Puppy wrangler. Candy analyst. 1st-class-lounge tester.
These are the kind of job titles you would associate with someone who is extremely happy at work.
Would you believe “developer” should also be on that list?
You may only hear the clicking of keyboards, coding jargon you don’t understand (yet!) and conversations about the latest Rick & Morty coming from the dev team, but what you are actually hearing is the soundtrack of the happiest employees in the modern workforce.
In the 2019 Developer Survey compiled by the great people over at Stack Overflow, we see key reasons why professional developers are living in a Vibranium age of employment.
Here are 6 reasons you should move to the dev team ASAP.
There is near 0% unemployment
Fact: It’s nice to be wanted. In the survey, the numbers showed that 98% of developers have the employment they want. With only 2% of professional developers not having a job and wanting one, it’s no wonder that 100% of non-devs should be envious of this job security.
Devs don’t need to become a manager to get a better salary
For so many people in marketing, operations, HR, and other departments, doing your actual work is only part of your job. If you’re ever looking to progress and boost your salary in those fields, not only do you need to handle your short-term and long-term goals, but you do a bewildering amount of self-promotion in hopes of getting an actual promotion.
Not so for devs. Only 29% say management is the route to more money. Over half of all developers don’t believe becoming a manager is the path to making more money.
Devs are not expected to know everything
Most jobs feature a grace or onboarding period where you learn the specifics of how a company works — after that you are expected to be running 100% self-sufficient .
Not so in tech.
Thanks to the evolving nature of the tech industry, willingness to learn is the No. 1 hiring criteria for companies when it comes to developers.
Salaries are saweeeeeet
Think $70,000+ is a decent salary? In the world of developers, $76,500 is a solid entry-level salary following a coding bootcamp.

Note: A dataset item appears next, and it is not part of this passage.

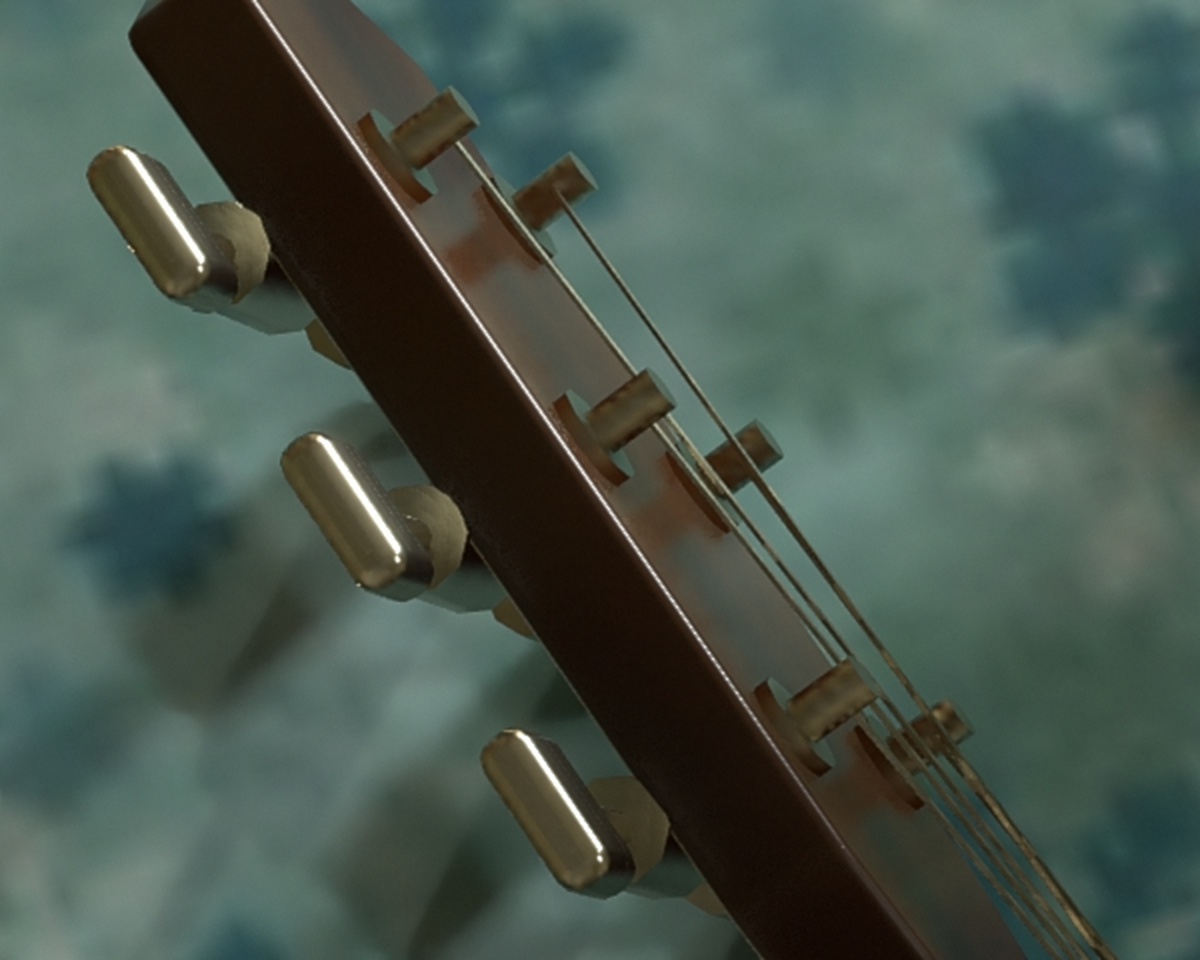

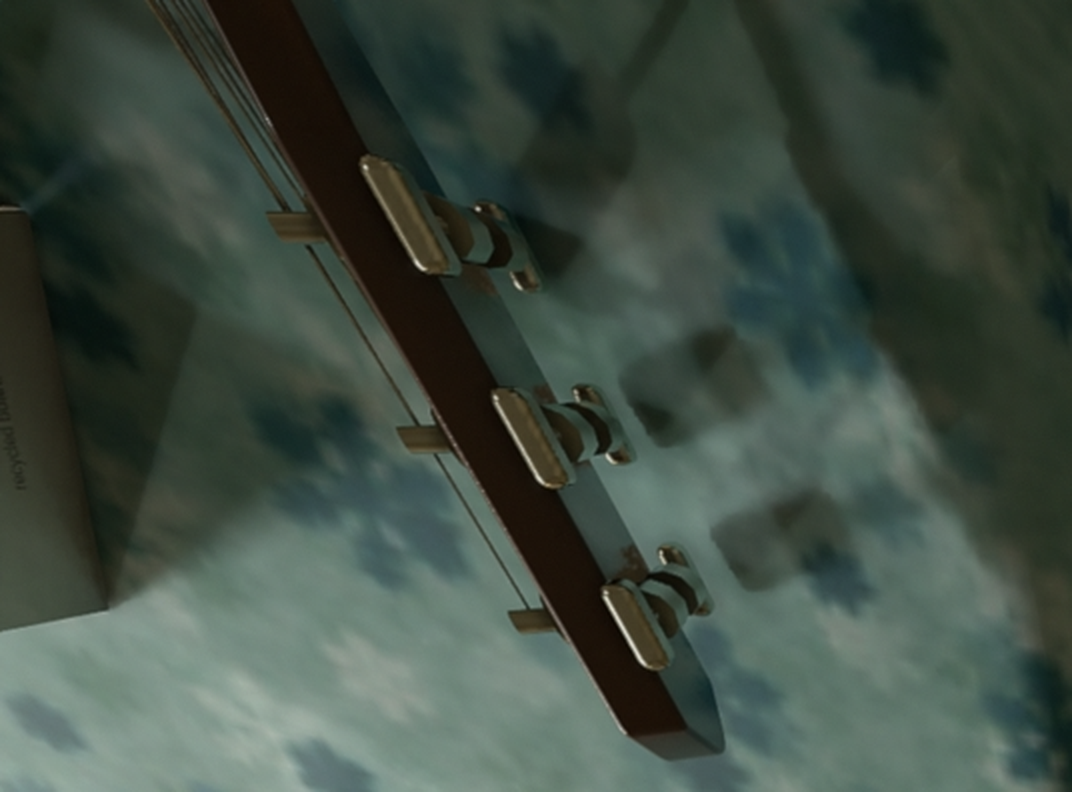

Once you’ve entered the world of developing and racked up some years of experience, the salaries are next-level. Average professional developer salaries range from $95,000 to $152,000 depending on the field you are working in.
Devs like their actual work, not just their salaries
What do you call someone who looks forward to Monday? A developer!
A staggering 74% of developers are satisfied in their jobs (only 5% say they are very dissatisfied). This is much higher than the 51% job satisfaction levels in the nation as a whole.
All of the above makes you optimistic about life
Only 33% of Generation Y may think the future is going to be better than the past, but nearly 64% of developers are optimists about the future — believing quality of life will improve with the next generation.
When you combine safe employment, with satisfying work with great pay, it’s not hard to see why the dev team are the most reliable ones to see in the office if you want a genuine smile.